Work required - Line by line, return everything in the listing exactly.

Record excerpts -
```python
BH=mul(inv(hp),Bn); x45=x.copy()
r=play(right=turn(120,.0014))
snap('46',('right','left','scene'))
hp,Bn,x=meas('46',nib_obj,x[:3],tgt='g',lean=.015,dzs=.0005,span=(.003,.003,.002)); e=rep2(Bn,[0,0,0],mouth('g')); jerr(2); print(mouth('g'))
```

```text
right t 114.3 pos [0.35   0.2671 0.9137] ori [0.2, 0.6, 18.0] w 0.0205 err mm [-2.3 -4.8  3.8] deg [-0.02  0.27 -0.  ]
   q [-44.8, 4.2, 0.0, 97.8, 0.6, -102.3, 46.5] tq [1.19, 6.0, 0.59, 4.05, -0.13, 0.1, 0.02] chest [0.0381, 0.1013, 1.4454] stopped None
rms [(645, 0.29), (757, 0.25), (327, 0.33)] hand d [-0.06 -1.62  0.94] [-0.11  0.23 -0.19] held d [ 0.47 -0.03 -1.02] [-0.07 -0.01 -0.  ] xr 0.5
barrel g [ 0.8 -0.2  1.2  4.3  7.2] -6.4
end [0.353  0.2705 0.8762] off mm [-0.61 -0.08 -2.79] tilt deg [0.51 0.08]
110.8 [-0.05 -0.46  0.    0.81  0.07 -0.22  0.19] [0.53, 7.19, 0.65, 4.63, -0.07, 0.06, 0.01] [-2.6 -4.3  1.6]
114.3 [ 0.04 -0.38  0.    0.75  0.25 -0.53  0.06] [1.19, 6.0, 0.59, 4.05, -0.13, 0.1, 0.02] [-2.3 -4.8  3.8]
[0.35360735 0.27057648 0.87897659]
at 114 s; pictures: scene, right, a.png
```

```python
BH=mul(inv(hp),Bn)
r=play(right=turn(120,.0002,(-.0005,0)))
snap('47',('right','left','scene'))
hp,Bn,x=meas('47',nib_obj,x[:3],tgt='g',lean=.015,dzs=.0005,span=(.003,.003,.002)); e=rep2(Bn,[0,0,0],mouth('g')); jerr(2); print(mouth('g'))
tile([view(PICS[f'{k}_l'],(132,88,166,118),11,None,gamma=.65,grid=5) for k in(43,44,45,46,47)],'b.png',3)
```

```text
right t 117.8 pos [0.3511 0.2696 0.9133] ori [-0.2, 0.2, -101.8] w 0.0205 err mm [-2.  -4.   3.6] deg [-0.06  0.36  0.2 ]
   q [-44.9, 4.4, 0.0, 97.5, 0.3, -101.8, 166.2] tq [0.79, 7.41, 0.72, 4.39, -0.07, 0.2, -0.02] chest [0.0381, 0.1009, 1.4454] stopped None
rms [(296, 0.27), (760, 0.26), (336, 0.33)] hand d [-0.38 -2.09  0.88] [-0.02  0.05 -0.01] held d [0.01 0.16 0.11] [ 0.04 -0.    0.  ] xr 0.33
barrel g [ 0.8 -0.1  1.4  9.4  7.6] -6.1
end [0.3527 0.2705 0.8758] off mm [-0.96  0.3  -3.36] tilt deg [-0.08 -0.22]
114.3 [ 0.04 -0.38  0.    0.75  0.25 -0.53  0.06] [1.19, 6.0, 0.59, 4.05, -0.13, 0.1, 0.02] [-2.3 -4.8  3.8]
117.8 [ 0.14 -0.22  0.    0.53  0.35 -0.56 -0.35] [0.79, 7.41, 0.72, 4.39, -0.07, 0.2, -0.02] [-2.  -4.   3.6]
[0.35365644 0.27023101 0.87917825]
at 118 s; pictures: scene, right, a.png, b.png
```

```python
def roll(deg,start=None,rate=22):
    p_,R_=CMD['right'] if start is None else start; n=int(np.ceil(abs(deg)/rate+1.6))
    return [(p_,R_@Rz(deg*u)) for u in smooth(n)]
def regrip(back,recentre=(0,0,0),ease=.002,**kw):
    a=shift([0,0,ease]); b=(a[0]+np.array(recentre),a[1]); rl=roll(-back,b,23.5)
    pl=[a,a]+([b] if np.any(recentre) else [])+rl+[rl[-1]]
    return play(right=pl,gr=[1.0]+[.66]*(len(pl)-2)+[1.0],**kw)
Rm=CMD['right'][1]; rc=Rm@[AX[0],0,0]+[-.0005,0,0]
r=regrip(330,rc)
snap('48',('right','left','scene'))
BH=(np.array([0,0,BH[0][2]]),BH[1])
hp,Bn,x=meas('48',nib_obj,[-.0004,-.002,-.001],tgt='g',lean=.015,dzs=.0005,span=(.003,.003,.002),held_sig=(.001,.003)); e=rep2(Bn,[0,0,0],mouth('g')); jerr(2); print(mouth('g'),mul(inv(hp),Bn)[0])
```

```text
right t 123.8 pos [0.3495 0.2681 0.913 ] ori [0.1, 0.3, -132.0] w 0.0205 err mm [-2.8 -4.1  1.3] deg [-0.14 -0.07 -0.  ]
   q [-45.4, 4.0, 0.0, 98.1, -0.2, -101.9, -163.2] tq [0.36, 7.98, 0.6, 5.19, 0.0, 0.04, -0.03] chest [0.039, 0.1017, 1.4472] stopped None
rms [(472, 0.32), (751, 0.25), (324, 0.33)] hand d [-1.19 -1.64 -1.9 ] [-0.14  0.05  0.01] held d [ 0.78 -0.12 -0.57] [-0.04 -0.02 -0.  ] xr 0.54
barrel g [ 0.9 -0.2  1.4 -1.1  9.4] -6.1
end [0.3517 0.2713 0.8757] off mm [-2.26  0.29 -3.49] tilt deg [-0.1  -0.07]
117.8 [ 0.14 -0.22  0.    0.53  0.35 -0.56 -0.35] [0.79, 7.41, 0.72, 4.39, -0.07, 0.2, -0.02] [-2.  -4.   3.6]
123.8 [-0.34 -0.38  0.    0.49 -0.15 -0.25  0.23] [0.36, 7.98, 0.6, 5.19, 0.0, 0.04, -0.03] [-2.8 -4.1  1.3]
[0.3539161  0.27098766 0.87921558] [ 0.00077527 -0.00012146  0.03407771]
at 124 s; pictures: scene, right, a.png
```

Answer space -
```python
BH=mul(inv(hp),Bn); x45=x.copy()
r=play(right=turn(120,.0014))
snap('46',('right','left','scene'))
hp,Bn,x=meas('46',nib_obj,x[:3],tgt='g',lean=.015,dzs=.0005,span=(.003,.003,.002)); e=rep2(Bn,[0,0,0],mouth('g')); jerr(2); print(mouth('g'))
```

```text
right t 114.3 pos [0.35   0.2671 0.9137] ori [0.2, 0.6, 18.0] w 0.0205 err mm [-2.3 -4.8  3.8] deg [-0.02  0.27 -0.  ]
   q [-44.8, 4.2, 0.0, 97.8, 0.6, -102.3, 46.5] tq [1.19, 6.0, 0.59, 4.05, -0.13, 0.1, 0.02] chest [0.0381, 0.1013, 1.4454] stopped None
rms [(645, 0.29), (757, 0.25), (327, 0.33)] hand d [-0.06 -1.62  0.94] [-0.11  0.23 -0.19] held d [ 0.47 -0.03 -1.02] [-0.07 -0.01 -0.  ] xr 0.5
barrel g [ 0.8 -0.2  1.2  4.3  7.2] -6.4
end [0.353  0.2705 0.8762] off mm [-0.61 -0.08 -2.79] tilt deg [0.51 0.08]
110.8 [-0.05 -0.46  0.    0.81  0.07 -0.22  0.19] [0.53, 7.19, 0.65, 4.63, -0.07, 0.06, 0.01] [-2.6 -4.3  1.6]
114.3 [ 0.04 -0.38  0.    0.75  0.25 -0.53  0.06] [1.19, 6.0, 0.59, 4.05, -0.13, 0.1, 0.02] [-2.3 -4.8  3.8]
[0.35360735 0.27057648 0.87897659]
at 114 s; pictures: scene, right, a.png
```

```python
BH=mul(inv(hp),Bn)
r=play(right=turn(120,.0002,(-.0005,0)))
snap('47',('right','left','scene'))
hp,Bn,x=meas('47',nib_obj,x[:3],tgt='g',lean=.015,dzs=.0005,span=(.003,.003,.002)); e=rep2(Bn,[0,0,0],mouth('g')); jerr(2); print(mouth('g'))
tile([view(PICS[f'{k}_l'],(132,88,166,118),11,None,gamma=.65,grid=5) for k in(43,44,45,46,47)],'b.png',3)
```

```text
right t 117.8 pos [0.3511 0.2696 0.9133] ori [-0.2, 0.2, -101.8] w 0.0205 err mm [-2.  -4.   3.6] deg [-0.06  0.36  0.2 ]
   q [-44.9, 4.4, 0.0, 97.5, 0.3, -101.8, 166.2] tq [0.79, 7.41, 0.72, 4.39, -0.07, 0.2, -0.02] chest [0.0381, 0.1009, 1.4454] stopped None
rms [(296, 0.27), (760, 0.26), (336, 0.33)] hand d [-0.38 -2.09  0.88] [-0.02  0.05 -0.01] held d [0.01 0.16 0.11] [ 0.04 -0.    0.  ] xr 0.33
barrel g [ 0.8 -0.1  1.4  9.4  7.6] -6.1
end [0.3527 0.2705 0.8758] off mm [-0.96  0.3  -3.36] tilt deg [-0.08 -0.22]
114.3 [ 0.04 -0.38  0.    0.75  0.25 -0.53  0.06] [1.19, 6.0, 0.59, 4.05, -0.13, 0.1, 0.02] [-2.3 -4.8  3.8]
117.8 [ 0.14 -0.22  0.    0.53  0.35 -0.56 -0.35] [0.79, 7.41, 0.72, 4.39, -0.07, 0.2, -0.02] [-2.  -4.   3.6]
[0.35365644 0.27023101 0.87917825]
at 118 s; pictures: scene, right, a.png, b.png
```

```python
def roll(deg,start=None,rate=22):
    p_,R_=CMD['right'] if start is None else start; n=int(np.ceil(abs(deg)/rate+1.6))
    return [(p_,R_@Rz(deg*u)) for u in smooth(n)]
def regrip(back,recentre=(0,0,0),ease=.002,**kw):
    a=shift([0,0,ease]); b=(a[0]+np.array(recentre),a[1]); rl=roll(-back,b,23.5)
    pl=[a,a]+([b] if np.any(recentre) else [])+rl+[rl[-1]]
    return play(right=pl,gr=[1.0]+[.66]*(len(pl)-2)+[1.0],**kw)
Rm=CMD['right'][1]; rc=Rm@[AX[0],0,0]+[-.0005,0,0]
r=regrip(330,rc)
snap('48',('right','left','scene'))
BH=(np.array([0,0,BH[0][2]]),BH[1])
hp,Bn,x=meas('48',nib_obj,[-.0004,-.002,-.001],tgt='g',lean=.015,dzs=.0005,span=(.003,.003,.002),held_sig=(.001,.003)); e=rep2(Bn,[0,0,0],mouth('g')); jerr(2); print(mouth('g'),mul(inv(hp),Bn)[0])
```

```text
right t 123.8 pos [0.3495 0.2681 0.913 ] ori [0.1, 0.3, -132.0] w 0.0205 err mm [-2.8 -4.1  1.3] deg [-0.14 -0.07 -0.  ]
   q [-45.4, 4.0, 0.0, 98.1, -0.2, -101.9, -163.2] tq [0.36, 7.98, 0.6, 5.19, 0.0, 0.04, -0.03] chest [0.039, 0.1017, 1.4472] stopped None
rms [(472, 0.32), (751, 0.25), (324, 0.33)] hand d [-1.19 -1.64 -1.9 ] [-0.14  0.05  0.01] held d [ 0.78 -0.12 -0.57] [-0.04 -0.02 -0.  ] xr 0.54
barrel g [ 0.9 -0.2  1.4 -1.1  9.4] -6.1
end [0.3517 0.2713 0.8757] off mm [-2.26  0.29 -3.49] tilt deg [-0.1  -0.07]
117.8 [ 0.14 -0.22  0.    0.53  0.35 -0.56 -0.35] [0.79, 7.41, 0.72, 4.39, -0.07, 0.2, -0.02] [-2.  -4.   3.6]
123.8 [-0.34 -0.38  0.    0.49 -0.15 -0.25  0.23] [0.36, 7.98, 0.6, 5.19, 0.0, 0.04, -0.03] [-2.8 -4.1  1.3]
[0.3539161  0.27098766 0.87921558] [ 0.00077527 -0.00012146  0.03407771]
at 124 s; pictures: scene, right, a.png
```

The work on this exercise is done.